Hey Bradley, how long does a cremation take?
About three days, two if we're not busy. We can even get it done in one, but that costs extra.Half an hour later: I believe I just found out why you asked me that.
...do you have my mom?
I think so. Carole. I'm so sorry.
It's alright. Just be kind to her.
Of course.He asks later if I'm coming in, curious if he'll run into me. After the robust description my sister has given, I've decided there's no need to pay my respects. It's a shell now anyway, and not an easy one to look at. He understands. I still need to thank him for his kindness. I still do not cry.

Monday I go have lunch with a friend at the college. I just wanted a nice moment, and I got it.

I'm packing my bedroom up for the move. I find a sweatshirt, still wrapped in the Christmas paper from a year ago. It's cream, with cardinals on it. She would've loved it, but I never visited her again. My roommate finds me fighting the urge to cry. I win.

My sister surprises me at work that afternoon. It's awkward. I don't know what to say to this person that I'm somehow bound to, but is nearly a stranger. Thankfully one of my coworkers comes in and relieves the tension.

Chatting with the two ladies is actually sort of fun. I hear a few stories from my childhood(mostly cute ones, a few less so). Is this what reunions are like?

"The doctors said she could hear what was going on, but she couldn't do anything about it, so I let her have it for two hours straight!" I suddenly realize this, more than anything else, sets my sister and I apart. She was too angry to let a dying woman have a moment of dignity.

"Yeah, you always were closer to your dad. You used to hang off the back of the couch and stare at the window, waiting for the cloud of dust. He always had a bag of mini-muffins for you."
"...Is that why the hell I love those things so much?!"

Nothing is certain but death and taxes, and both will drain your bank account. Even an obituary costs money. I still haven't written it. I still have not cried.

We start cleaning out her apartment. I find a box of photos, most of which I'd never seen before. I was a cute freakin' kid. And there are hundreds of photos to boot. At one time, mom was very happy to have me. A lot of memories and emotions, swirling about.
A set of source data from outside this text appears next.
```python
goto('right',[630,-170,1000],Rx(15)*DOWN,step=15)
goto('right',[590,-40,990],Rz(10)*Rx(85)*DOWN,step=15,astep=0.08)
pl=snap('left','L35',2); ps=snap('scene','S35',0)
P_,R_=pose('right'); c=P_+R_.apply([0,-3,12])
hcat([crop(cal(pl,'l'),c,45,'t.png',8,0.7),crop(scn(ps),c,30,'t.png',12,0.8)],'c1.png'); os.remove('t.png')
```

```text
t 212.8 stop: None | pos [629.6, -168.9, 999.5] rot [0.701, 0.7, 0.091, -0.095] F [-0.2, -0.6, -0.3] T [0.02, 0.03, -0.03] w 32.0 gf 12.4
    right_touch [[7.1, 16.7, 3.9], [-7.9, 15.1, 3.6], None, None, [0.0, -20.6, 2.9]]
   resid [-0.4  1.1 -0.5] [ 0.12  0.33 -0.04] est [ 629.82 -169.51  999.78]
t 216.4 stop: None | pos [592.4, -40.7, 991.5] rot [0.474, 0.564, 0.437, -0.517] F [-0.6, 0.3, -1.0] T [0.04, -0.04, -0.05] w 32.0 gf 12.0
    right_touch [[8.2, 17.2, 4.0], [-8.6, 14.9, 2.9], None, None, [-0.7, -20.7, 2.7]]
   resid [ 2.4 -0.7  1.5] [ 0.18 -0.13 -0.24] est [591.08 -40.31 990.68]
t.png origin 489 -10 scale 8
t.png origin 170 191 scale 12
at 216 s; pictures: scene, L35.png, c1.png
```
I get to know my nephew again, now as a teenager instead of the baby I took care of. He was less of a smartass then. Dad is there, my boyfriend joins me, my sister is there, and my nephew. I buy everyone pizza and grab some of my mother's lovely clothes, the ones I've always coveted. If there's a sunspot, this is it. I go home. I still refuse to cry. When it wells up inside me, I find a distraction. It's very easy not to cry. It's very hard not to cry.
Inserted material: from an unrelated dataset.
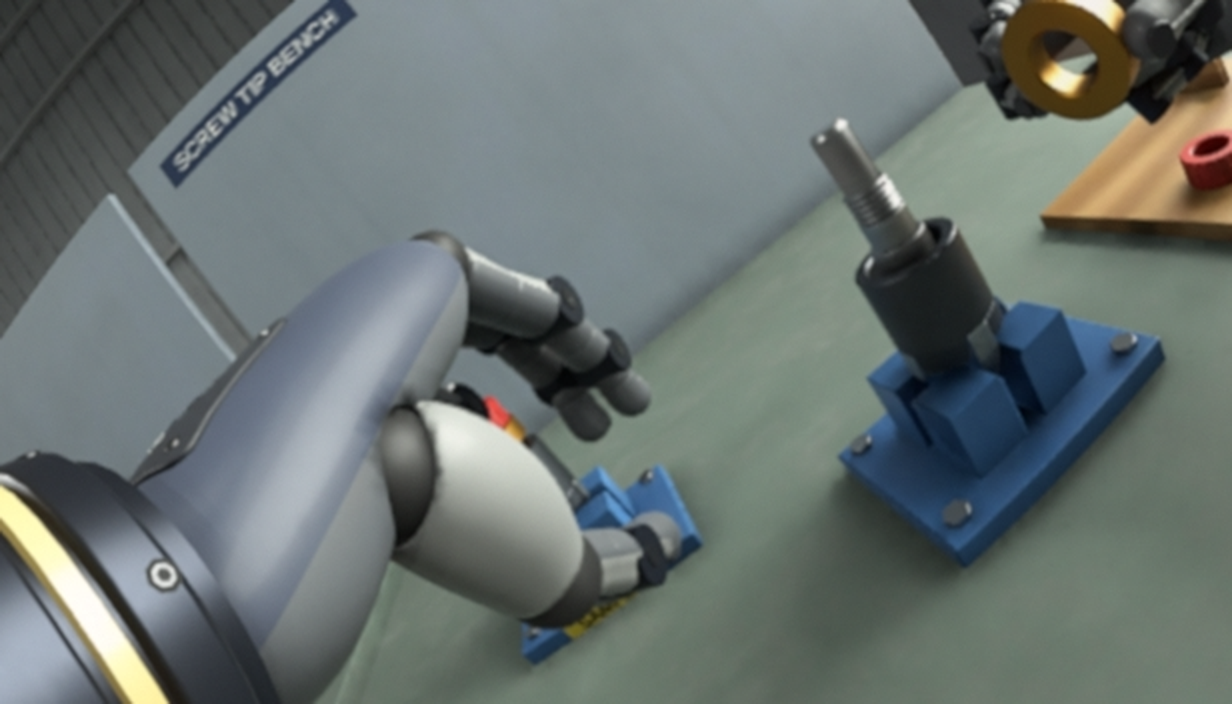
Her favorite book was Jonathon Livingston Seagull; the gull that tried harder, flew faster and further and better than all the other seagulls, while they laughed and criticized. I've decided to spread her ashes from somewhere high, somewhere near the sea. I will not cry.

Heather took the cats; my sister is taking most of the furniture; my dad got her car out of need; all I've requested is the mother/daughter book I tried filling out with her(she was too high, too drunk, wouldn't couldn't focus) and the turquoise seagull pendant I gave her.

Carole Lee Dayton Crump died on November 4th, 2018. She lived fifty-eight very long years. Her life was filled with pain that she couldn't overcome, and she eventually drank herself to death. It's a sad story, but typical. I will not cry.

I knew her, I never knew her, I've run out of time to know her.

I will not cry.  I will not cry. I will not cry.